Imagine this on telly: it would be swamped in background music as well as overloaded with images. Whereas the first time music creeps in with an unashamedly ropey rehearsal of Tallis by the Corpus Christi choir is well past the halfway mark. In the third episode we have on-site illustration of Handel's Messiah and a delicious clip of Max Romeo's "The Macabee Version". That's by no means a frivolous interlude, telling us as it does of the perceived superiority of King James's legacy. Hear it in its entirety here.
The royal advocate himself comes over as a queasy mixture of pomposity, with his flatulent phrases about the divine right of kings, and earthiness: we learn how he thought he "peppered" the Puritans in 1604 and told them "a turd for your argument".
No, the real hero for me is the much humbler man who first gave England a Bible in its own language, William Tyndale (the window to him in Hertford College described by Naughtie pictured right). He wanted, like Erasmus, the Bible to be the ploughboy's companion; such phrases as "bald as a coot" and "salt of the earth" come from him, not the King James version - though that too, of course, filtered endless colloquialisms into the language we still unknowingly use today; and it was the Tyndale Bible which served as inspiration for Shakespeare, not the KJB (though that drew extensively on the 1539 example).
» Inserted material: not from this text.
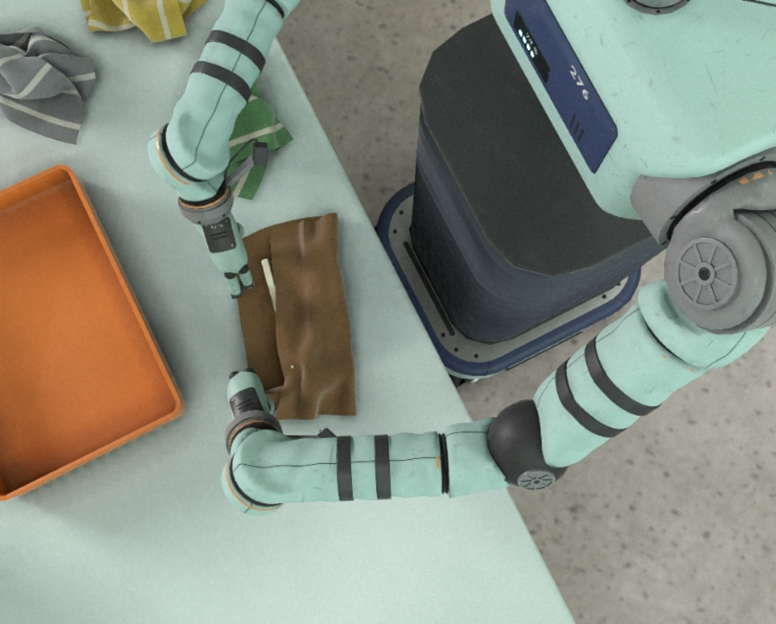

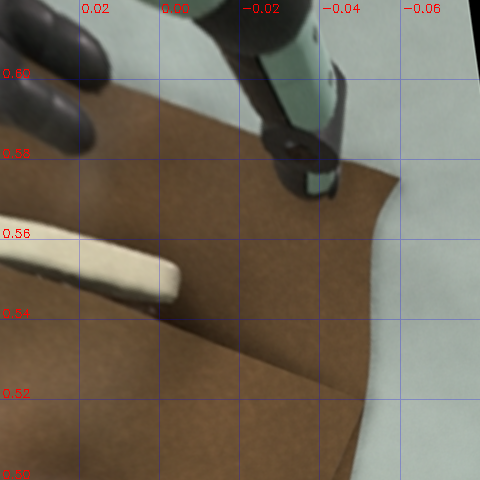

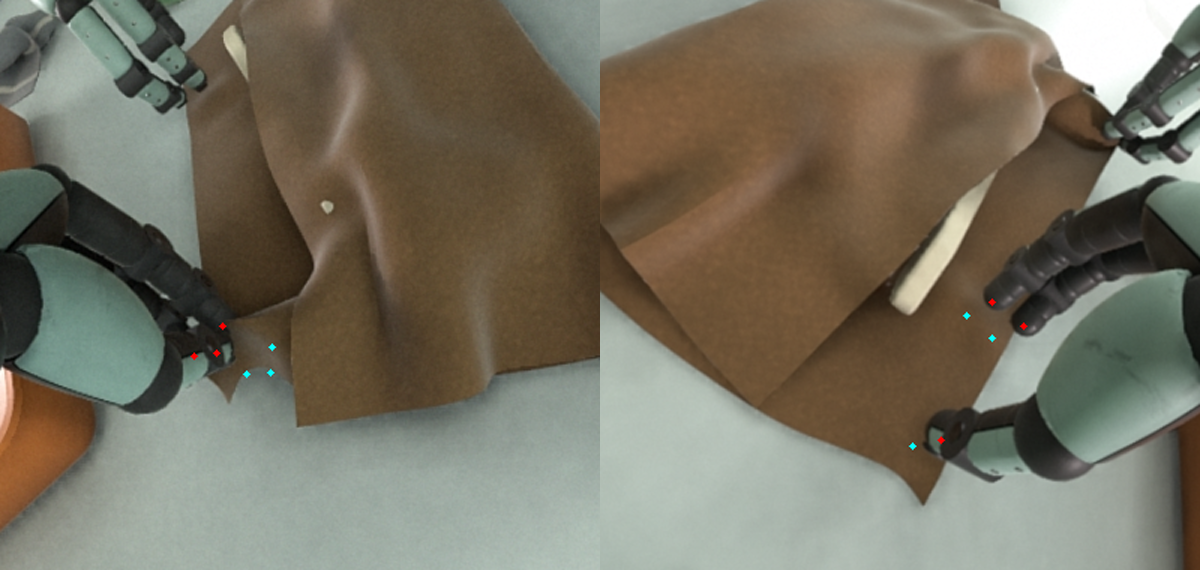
Tyndale, whose persecuted existence and hideous execution provide some of the background to Hilary Mantel's masterly novel Wolf Hall, seems to come out best in these programmes, even if his appearance is all too brief; and at least his society seems to have been pleased with the results. DN
David Mach: Precious Light, Edinburgh City Gallery
The religious sculpture that most gallery-goers will know is fashioned from organic materials: the wooden saints of Donatello, Michelangelo’s marble Pieta, the Della Robbia terracotta altarpieces, Ghiberti’s bronze doors. So what is one to make of a new 20-foot crucifixion which will go on show this year fashioned from thousands of coat hangers? “I don’t make work out of bronze,” says Scottish artist David Mach. “I’m doing it with this unlikely, naff material because coat hangers are something you don’t give a second thought to. It’s getting to another audience. You’re not talking to the guy who loves art. You’re trying to reach people who would rather set you on fire and chuck you in the river than pay attention to what you do.”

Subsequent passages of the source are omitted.